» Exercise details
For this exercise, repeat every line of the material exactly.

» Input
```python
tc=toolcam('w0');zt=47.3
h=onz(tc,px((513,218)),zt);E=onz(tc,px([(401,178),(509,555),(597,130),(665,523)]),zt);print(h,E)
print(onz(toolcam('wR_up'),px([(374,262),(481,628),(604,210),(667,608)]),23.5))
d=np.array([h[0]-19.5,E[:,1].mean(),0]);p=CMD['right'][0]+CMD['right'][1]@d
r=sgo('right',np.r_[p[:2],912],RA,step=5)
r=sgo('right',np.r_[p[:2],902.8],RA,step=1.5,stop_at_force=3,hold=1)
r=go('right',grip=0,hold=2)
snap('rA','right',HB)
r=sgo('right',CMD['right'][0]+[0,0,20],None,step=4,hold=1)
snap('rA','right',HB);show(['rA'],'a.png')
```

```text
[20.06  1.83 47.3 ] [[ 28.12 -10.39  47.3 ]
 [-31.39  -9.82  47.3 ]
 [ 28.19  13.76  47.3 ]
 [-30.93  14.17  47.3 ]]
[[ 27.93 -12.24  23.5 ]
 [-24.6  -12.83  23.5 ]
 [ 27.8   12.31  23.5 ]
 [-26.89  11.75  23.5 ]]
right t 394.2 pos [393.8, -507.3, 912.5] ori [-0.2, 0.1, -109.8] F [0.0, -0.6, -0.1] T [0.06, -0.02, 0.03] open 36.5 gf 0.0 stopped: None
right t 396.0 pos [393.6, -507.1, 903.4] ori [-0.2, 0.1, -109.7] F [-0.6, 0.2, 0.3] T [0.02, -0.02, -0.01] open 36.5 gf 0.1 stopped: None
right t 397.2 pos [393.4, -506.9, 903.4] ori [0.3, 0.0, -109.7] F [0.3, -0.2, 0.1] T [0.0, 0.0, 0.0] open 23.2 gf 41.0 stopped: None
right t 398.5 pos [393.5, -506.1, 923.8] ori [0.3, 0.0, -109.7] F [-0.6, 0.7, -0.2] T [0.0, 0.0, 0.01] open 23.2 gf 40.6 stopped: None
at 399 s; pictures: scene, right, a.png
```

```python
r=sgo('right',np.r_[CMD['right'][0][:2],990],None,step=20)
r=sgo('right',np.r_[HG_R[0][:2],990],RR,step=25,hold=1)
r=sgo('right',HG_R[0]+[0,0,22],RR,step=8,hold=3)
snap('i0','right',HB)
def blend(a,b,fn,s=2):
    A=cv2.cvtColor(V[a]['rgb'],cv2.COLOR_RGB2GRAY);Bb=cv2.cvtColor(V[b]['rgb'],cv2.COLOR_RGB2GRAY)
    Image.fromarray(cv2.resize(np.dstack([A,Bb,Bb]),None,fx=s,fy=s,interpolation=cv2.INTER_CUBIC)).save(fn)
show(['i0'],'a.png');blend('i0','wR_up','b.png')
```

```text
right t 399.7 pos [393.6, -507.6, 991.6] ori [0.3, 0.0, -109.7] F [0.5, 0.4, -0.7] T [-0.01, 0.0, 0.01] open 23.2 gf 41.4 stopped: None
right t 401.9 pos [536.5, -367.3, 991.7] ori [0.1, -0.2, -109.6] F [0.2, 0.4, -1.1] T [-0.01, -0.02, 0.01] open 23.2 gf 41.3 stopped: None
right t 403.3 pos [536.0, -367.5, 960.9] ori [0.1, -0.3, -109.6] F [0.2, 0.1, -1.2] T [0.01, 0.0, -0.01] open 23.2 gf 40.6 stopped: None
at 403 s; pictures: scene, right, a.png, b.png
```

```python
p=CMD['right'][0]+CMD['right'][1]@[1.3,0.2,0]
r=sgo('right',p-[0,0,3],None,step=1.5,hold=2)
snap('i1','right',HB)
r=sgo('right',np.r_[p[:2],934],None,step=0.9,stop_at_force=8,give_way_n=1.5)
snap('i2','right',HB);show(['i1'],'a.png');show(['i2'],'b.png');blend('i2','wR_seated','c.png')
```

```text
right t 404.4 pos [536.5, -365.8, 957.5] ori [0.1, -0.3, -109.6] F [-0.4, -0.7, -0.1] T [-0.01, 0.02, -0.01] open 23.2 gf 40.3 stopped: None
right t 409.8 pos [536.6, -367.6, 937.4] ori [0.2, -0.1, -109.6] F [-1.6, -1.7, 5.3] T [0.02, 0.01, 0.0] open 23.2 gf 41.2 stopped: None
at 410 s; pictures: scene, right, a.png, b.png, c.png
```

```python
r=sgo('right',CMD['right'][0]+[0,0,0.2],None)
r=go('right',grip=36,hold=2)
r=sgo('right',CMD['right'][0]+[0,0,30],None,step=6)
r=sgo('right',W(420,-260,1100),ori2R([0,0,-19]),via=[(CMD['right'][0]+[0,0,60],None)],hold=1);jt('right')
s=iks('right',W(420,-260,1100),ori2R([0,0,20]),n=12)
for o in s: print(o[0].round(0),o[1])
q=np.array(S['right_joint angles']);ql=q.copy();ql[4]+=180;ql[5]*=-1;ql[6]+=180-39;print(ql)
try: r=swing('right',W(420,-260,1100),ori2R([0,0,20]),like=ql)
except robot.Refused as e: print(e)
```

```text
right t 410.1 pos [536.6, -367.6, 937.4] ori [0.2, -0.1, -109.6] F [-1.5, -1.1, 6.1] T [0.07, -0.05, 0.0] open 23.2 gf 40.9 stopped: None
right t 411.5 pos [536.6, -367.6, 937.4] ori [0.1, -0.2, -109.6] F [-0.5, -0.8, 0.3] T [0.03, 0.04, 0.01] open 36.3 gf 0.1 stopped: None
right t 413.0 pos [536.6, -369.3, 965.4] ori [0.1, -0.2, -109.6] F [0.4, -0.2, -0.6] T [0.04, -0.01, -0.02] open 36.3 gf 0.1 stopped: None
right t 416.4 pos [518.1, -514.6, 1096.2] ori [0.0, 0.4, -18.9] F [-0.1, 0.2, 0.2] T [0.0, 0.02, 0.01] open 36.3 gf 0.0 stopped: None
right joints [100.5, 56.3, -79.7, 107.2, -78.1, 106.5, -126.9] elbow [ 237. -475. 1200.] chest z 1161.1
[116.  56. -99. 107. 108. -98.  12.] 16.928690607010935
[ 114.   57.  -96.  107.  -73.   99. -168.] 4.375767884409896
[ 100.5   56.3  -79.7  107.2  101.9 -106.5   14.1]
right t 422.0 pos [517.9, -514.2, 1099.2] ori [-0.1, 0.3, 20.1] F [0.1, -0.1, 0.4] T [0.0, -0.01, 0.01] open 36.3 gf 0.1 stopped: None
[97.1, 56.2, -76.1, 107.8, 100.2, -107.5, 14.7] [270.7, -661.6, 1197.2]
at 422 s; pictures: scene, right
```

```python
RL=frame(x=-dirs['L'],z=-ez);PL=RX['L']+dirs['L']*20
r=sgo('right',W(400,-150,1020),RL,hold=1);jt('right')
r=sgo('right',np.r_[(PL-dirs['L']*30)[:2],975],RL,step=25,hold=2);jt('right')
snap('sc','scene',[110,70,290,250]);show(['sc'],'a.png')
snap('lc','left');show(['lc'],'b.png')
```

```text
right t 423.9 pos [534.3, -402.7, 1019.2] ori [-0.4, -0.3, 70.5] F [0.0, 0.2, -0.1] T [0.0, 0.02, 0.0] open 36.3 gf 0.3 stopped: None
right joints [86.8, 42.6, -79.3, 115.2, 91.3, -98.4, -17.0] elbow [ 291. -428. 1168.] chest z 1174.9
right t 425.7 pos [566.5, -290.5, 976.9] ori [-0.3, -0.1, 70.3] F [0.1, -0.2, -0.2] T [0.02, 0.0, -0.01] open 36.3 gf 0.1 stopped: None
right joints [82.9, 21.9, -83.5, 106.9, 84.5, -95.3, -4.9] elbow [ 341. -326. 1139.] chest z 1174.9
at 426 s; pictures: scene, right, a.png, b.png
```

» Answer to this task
```python
tc=toolcam('w0');zt=47.3
h=onz(tc,px((513,218)),zt);E=onz(tc,px([(401,178),(509,555),(597,130),(665,523)]),zt);print(h,E)
print(onz(toolcam('wR_up'),px([(374,262),(481,628),(604,210),(667,608)]),23.5))
d=np.array([h[0]-19.5,E[:,1].mean(),0]);p=CMD['right'][0]+CMD['right'][1]@d
r=sgo('right',np.r_[p[:2],912],RA,step=5)
r=sgo('right',np.r_[p[:2],902.8],RA,step=1.5,stop_at_force=3,hold=1)
r=go('right',grip=0,hold=2)
snap('rA','right',HB)
r=sgo('right',CMD['right'][0]+[0,0,20],None,step=4,hold=1)
snap('rA','right',HB);show(['rA'],'a.png')
```

```text
[20.06  1.83 47.3 ] [[ 28.12 -10.39  47.3 ]
 [-31.39  -9.82  47.3 ]
 [ 28.19  13.76  47.3 ]
 [-30.93  14.17  47.3 ]]
[[ 27.93 -12.24  23.5 ]
 [-24.6  -12.83  23.5 ]
 [ 27.8   12.31  23.5 ]
 [-26.89  11.75  23.5 ]]
right t 394.2 pos [393.8, -507.3, 912.5] ori [-0.2, 0.1, -109.8] F [0.0, -0.6, -0.1] T [0.06, -0.02, 0.03] open 36.5 gf 0.0 stopped: None
right t 396.0 pos [393.6, -507.1, 903.4] ori [-0.2, 0.1, -109.7] F [-0.6, 0.2, 0.3] T [0.02, -0.02, -0.01] open 36.5 gf 0.1 stopped: None
right t 397.2 pos [393.4, -506.9, 903.4] ori [0.3, 0.0, -109.7] F [0.3, -0.2, 0.1] T [0.0, 0.0, 0.0] open 23.2 gf 41.0 stopped: None
right t 398.5 pos [393.5, -506.1, 923.8] ori [0.3, 0.0, -109.7] F [-0.6, 0.7, -0.2] T [0.0, 0.0, 0.01] open 23.2 gf 40.6 stopped: None
at 399 s; pictures: scene, right, a.png
```

```python
r=sgo('right',np.r_[CMD['right'][0][:2],990],None,step=20)
r=sgo('right',np.r_[HG_R[0][:2],990],RR,step=25,hold=1)
r=sgo('right',HG_R[0]+[0,0,22],RR,step=8,hold=3)
snap('i0','right',HB)
def blend(a,b,fn,s=2):
    A=cv2.cvtColor(V[a]['rgb'],cv2.COLOR_RGB2GRAY);Bb=cv2.cvtColor(V[b]['rgb'],cv2.COLOR_RGB2GRAY)
    Image.fromarray(cv2.resize(np.dstack([A,Bb,Bb]),None,fx=s,fy=s,interpolation=cv2.INTER_CUBIC)).save(fn)
show(['i0'],'a.png');blend('i0','wR_up','b.png')
```

```text
right t 399.7 pos [393.6, -507.6, 991.6] ori [0.3, 0.0, -109.7] F [0.5, 0.4, -0.7] T [-0.01, 0.0, 0.01] open 23.2 gf 41.4 stopped: None
right t 401.9 pos [536.5, -367.3, 991.7] ori [0.1, -0.2, -109.6] F [0.2, 0.4, -1.1] T [-0.01, -0.02, 0.01] open 23.2 gf 41.3 stopped: None
right t 403.3 pos [536.0, -367.5, 960.9] ori [0.1, -0.3, -109.6] F [0.2, 0.1, -1.2] T [0.01, 0.0, -0.01] open 23.2 gf 40.6 stopped: None
at 403 s; pictures: scene, right, a.png, b.png
```

```python
p=CMD['right'][0]+CMD['right'][1]@[1.3,0.2,0]
r=sgo('right',p-[0,0,3],None,step=1.5,hold=2)
snap('i1','right',HB)
r=sgo('right',np.r_[p[:2],934],None,step=0.9,stop_at_force=8,give_way_n=1.5)
snap('i2','right',HB);show(['i1'],'a.png');show(['i2'],'b.png');blend('i2','wR_seated','c.png')
```

```text
right t 404.4 pos [536.5, -365.8, 957.5] ori [0.1, -0.3, -109.6] F [-0.4, -0.7, -0.1] T [-0.01, 0.02, -0.01] open 23.2 gf 40.3 stopped: None
right t 409.8 pos [536.6, -367.6, 937.4] ori [0.2, -0.1, -109.6] F [-1.6, -1.7, 5.3] T [0.02, 0.01, 0.0] open 23.2 gf 41.2 stopped: None
at 410 s; pictures: scene, right, a.png, b.png, c.png
```

```python
r=sgo('right',CMD['right'][0]+[0,0,0.2],None)
r=go('right',grip=36,hold=2)
r=sgo('right',CMD['right'][0]+[0,0,30],None,step=6)
r=sgo('right',W(420,-260,1100),ori2R([0,0,-19]),via=[(CMD['right'][0]+[0,0,60],None)],hold=1);jt('right')
s=iks('right',W(420,-260,1100),ori2R([0,0,20]),n=12)
for o in s: print(o[0].round(0),o[1])
q=np.array(S['right_joint angles']);ql=q.copy();ql[4]+=180;ql[5]*=-1;ql[6]+=180-39;print(ql)
try: r=swing('right',W(420,-260,1100),ori2R([0,0,20]),like=ql)
except robot.Refused as e: print(e)
```

```text
right t 410.1 pos [536.6, -367.6, 937.4] ori [0.2, -0.1, -109.6] F [-1.5, -1.1, 6.1] T [0.07, -0.05, 0.0] open 23.2 gf 40.9 stopped: None
right t 411.5 pos [536.6, -367.6, 937.4] ori [0.1, -0.2, -109.6] F [-0.5, -0.8, 0.3] T [0.03, 0.04, 0.01] open 36.3 gf 0.1 stopped: None
right t 413.0 pos [536.6, -369.3, 965.4] ori [0.1, -0.2, -109.6] F [0.4, -0.2, -0.6] T [0.04, -0.01, -0.02] open 36.3 gf 0.1 stopped: None
right t 416.4 pos [518.1, -514.6, 1096.2] ori [0.0, 0.4, -18.9] F [-0.1, 0.2, 0.2] T [0.0, 0.02, 0.01] open 36.3 gf 0.0 stopped: None
right joints [100.5, 56.3, -79.7, 107.2, -78.1, 106.5, -126.9] elbow [ 237. -475. 1200.] chest z 1161.1
[116.  56. -99. 107. 108. -98.  12.] 16.928690607010935
[ 114.   57.  -96.  107.  -73.   99. -168.] 4.375767884409896
[ 100.5   56.3  -79.7  107.2  101.9 -106.5   14.1]
right t 422.0 pos [517.9, -514.2, 1099.2] ori [-0.1, 0.3, 20.1] F [0.1, -0.1, 0.4] T [0.0, -0.01, 0.01] open 36.3 gf 0.1 stopped: None
[97.1, 56.2, -76.1, 107.8, 100.2, -107.5, 14.7] [270.7, -661.6, 1197.2]
at 422 s; pictures: scene, right
```

```python
RL=frame(x=-dirs['L'],z=-ez);PL=RX['L']+dirs['L']*20
r=sgo('right',W(400,-150,1020),RL,hold=1);jt('right')
r=sgo('right',np.r_[(PL-dirs['L']*30)[:2],975],RL,step=25,hold=2);jt('right')
snap('sc','scene',[110,70,290,250]);show(['sc'],'a.png')
snap('lc','left');show(['lc'],'b.png')
```

```text
right t 423.9 pos [534.3, -402.7, 1019.2] ori [-0.4, -0.3, 70.5] F [0.0, 0.2, -0.1] T [0.0, 0.02, 0.0] open 36.3 gf 0.3 stopped: None
right joints [86.8, 42.6, -79.3, 115.2, 91.3, -98.4, -17.0] elbow [ 291. -428. 1168.] chest z 1174.9
right t 425.7 pos [566.5, -290.5, 976.9] ori [-0.3, -0.1, 70.3] F [0.1, -0.2, -0.2] T [0.02, 0.0, -0.01] open 36.3 gf 0.1 stopped: None
right joints [82.9, 21.9, -83.5, 106.9, 84.5, -95.3, -4.9] elbow [ 341. -326. 1139.] chest z 1174.9
at 426 s; pictures: scene, right, a.png, b.png
```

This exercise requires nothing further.